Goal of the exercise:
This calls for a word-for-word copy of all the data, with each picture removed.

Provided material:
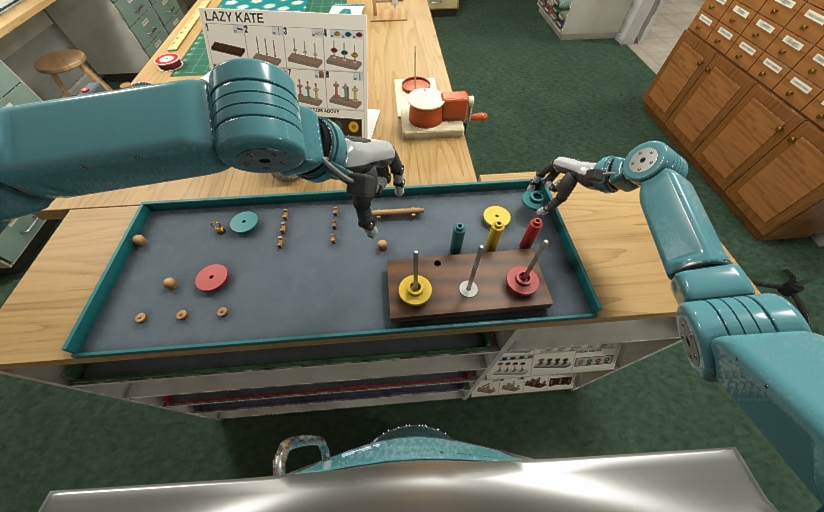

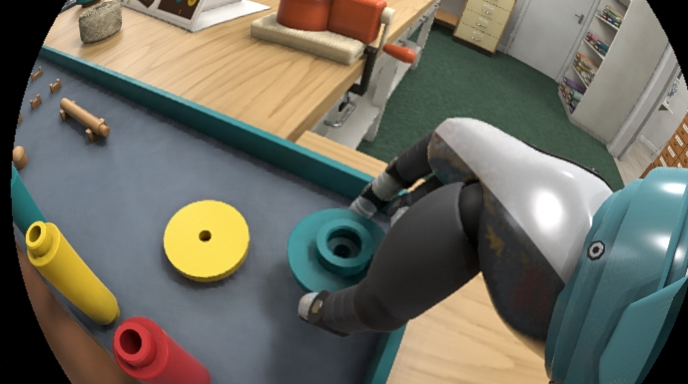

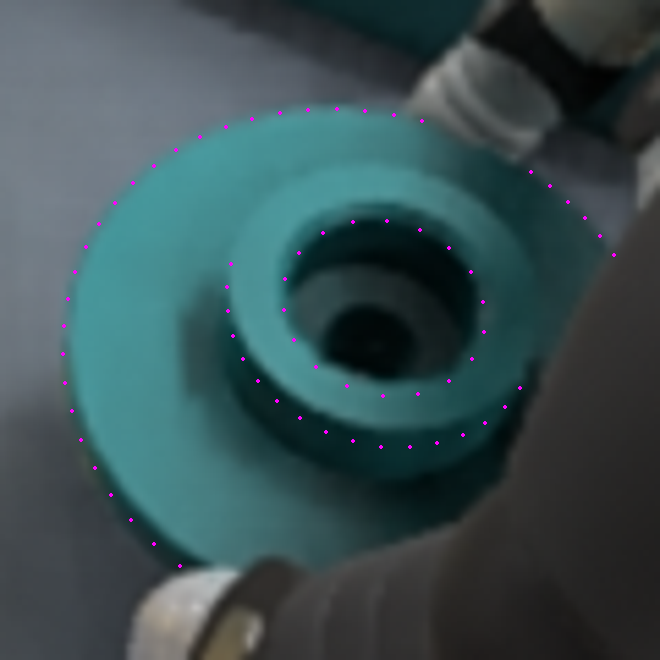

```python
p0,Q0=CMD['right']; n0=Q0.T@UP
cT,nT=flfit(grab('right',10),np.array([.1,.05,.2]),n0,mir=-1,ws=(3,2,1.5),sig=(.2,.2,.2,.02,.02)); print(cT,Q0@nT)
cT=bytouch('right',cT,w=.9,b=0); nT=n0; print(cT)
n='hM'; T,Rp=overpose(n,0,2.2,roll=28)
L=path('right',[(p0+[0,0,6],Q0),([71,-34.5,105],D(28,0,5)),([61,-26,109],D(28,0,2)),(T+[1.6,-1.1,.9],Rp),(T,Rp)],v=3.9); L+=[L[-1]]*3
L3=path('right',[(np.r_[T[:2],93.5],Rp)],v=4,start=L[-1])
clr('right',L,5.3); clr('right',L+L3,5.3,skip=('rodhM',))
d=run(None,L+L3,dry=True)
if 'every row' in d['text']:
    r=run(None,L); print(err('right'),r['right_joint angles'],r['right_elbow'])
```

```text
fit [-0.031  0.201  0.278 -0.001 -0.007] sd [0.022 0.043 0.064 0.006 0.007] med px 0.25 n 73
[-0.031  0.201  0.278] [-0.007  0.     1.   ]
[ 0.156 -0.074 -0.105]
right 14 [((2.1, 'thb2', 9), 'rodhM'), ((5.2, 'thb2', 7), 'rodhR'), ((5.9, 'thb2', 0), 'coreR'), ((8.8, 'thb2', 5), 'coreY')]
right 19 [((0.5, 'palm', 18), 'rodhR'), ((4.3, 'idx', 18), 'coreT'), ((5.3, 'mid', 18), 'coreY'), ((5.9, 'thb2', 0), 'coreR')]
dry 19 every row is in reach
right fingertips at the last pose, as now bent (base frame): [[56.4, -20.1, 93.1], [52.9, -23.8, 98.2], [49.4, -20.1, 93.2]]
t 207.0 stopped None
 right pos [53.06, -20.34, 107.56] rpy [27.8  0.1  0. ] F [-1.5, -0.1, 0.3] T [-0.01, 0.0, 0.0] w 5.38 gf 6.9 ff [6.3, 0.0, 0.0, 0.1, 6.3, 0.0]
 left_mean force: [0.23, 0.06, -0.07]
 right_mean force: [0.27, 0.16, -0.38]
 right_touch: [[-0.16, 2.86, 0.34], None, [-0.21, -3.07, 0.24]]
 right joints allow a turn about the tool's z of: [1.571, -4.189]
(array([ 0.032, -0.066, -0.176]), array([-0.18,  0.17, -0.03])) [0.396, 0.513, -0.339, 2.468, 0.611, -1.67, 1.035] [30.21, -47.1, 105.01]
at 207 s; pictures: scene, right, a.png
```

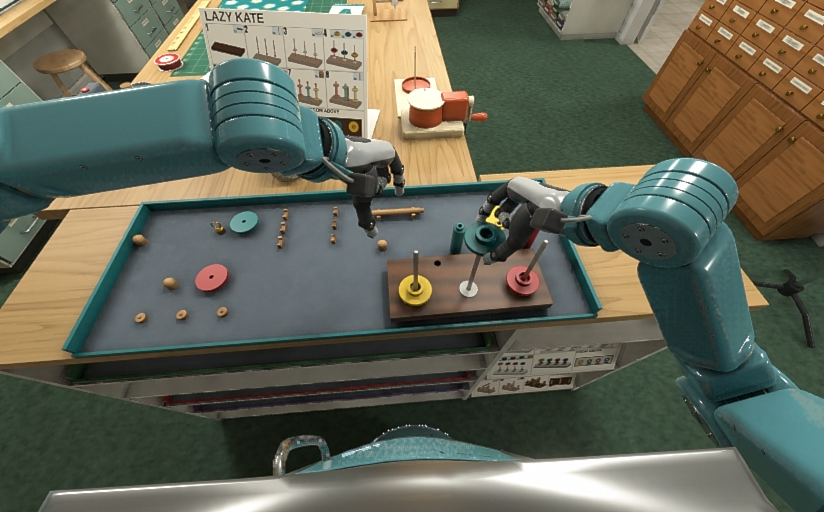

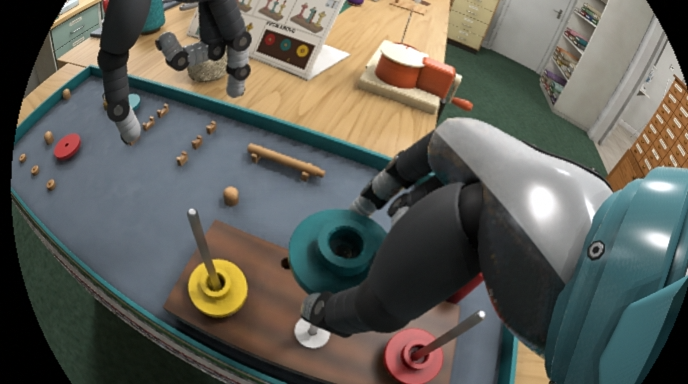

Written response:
```python
p0,Q0=CMD['right']; n0=Q0.T@UP
cT,nT=flfit(grab('right',10),np.array([.1,.05,.2]),n0,mir=-1,ws=(3,2,1.5),sig=(.2,.2,.2,.02,.02)); print(cT,Q0@nT)
cT=bytouch('right',cT,w=.9,b=0); nT=n0; print(cT)
n='hM'; T,Rp=overpose(n,0,2.2,roll=28)
L=path('right',[(p0+[0,0,6],Q0),([71,-34.5,105],D(28,0,5)),([61,-26,109],D(28,0,2)),(T+[1.6,-1.1,.9],Rp),(T,Rp)],v=3.9); L+=[L[-1]]*3
L3=path('right',[(np.r_[T[:2],93.5],Rp)],v=4,start=L[-1])
clr('right',L,5.3); clr('right',L+L3,5.3,skip=('rodhM',))
d=run(None,L+L3,dry=True)
if 'every row' in d['text']:
    r=run(None,L); print(err('right'),r['right_joint angles'],r['right_elbow'])
```

```text
fit [-0.031  0.201  0.278 -0.001 -0.007] sd [0.022 0.043 0.064 0.006 0.007] med px 0.25 n 73
[-0.031  0.201  0.278] [-0.007  0.     1.   ]
[ 0.156 -0.074 -0.105]
right 14 [((2.1, 'thb2', 9), 'rodhM'), ((5.2, 'thb2', 7), 'rodhR'), ((5.9, 'thb2', 0), 'coreR'), ((8.8, 'thb2', 5), 'coreY')]
right 19 [((0.5, 'palm', 18), 'rodhR'), ((4.3, 'idx', 18), 'coreT'), ((5.3, 'mid', 18), 'coreY'), ((5.9, 'thb2', 0), 'coreR')]
dry 19 every row is in reach
right fingertips at the last pose, as now bent (base frame): [[56.4, -20.1, 93.1], [52.9, -23.8, 98.2], [49.4, -20.1, 93.2]]
t 207.0 stopped None
 right pos [53.06, -20.34, 107.56] rpy [27.8  0.1  0. ] F [-1.5, -0.1, 0.3] T [-0.01, 0.0, 0.0] w 5.38 gf 6.9 ff [6.3, 0.0, 0.0, 0.1, 6.3, 0.0]
 left_mean force: [0.23, 0.06, -0.07]
 right_mean force: [0.27, 0.16, -0.38]
 right_touch: [[-0.16, 2.86, 0.34], None, [-0.21, -3.07, 0.24]]
 right joints allow a turn about the tool's z of: [1.571, -4.189]
(array([ 0.032, -0.066, -0.176]), array([-0.18,  0.17, -0.03])) [0.396, 0.513, -0.339, 2.468, 0.611, -1.67, 1.035] [30.21, -47.1, 105.01]
at 207 s; pictures: scene, right, a.png
```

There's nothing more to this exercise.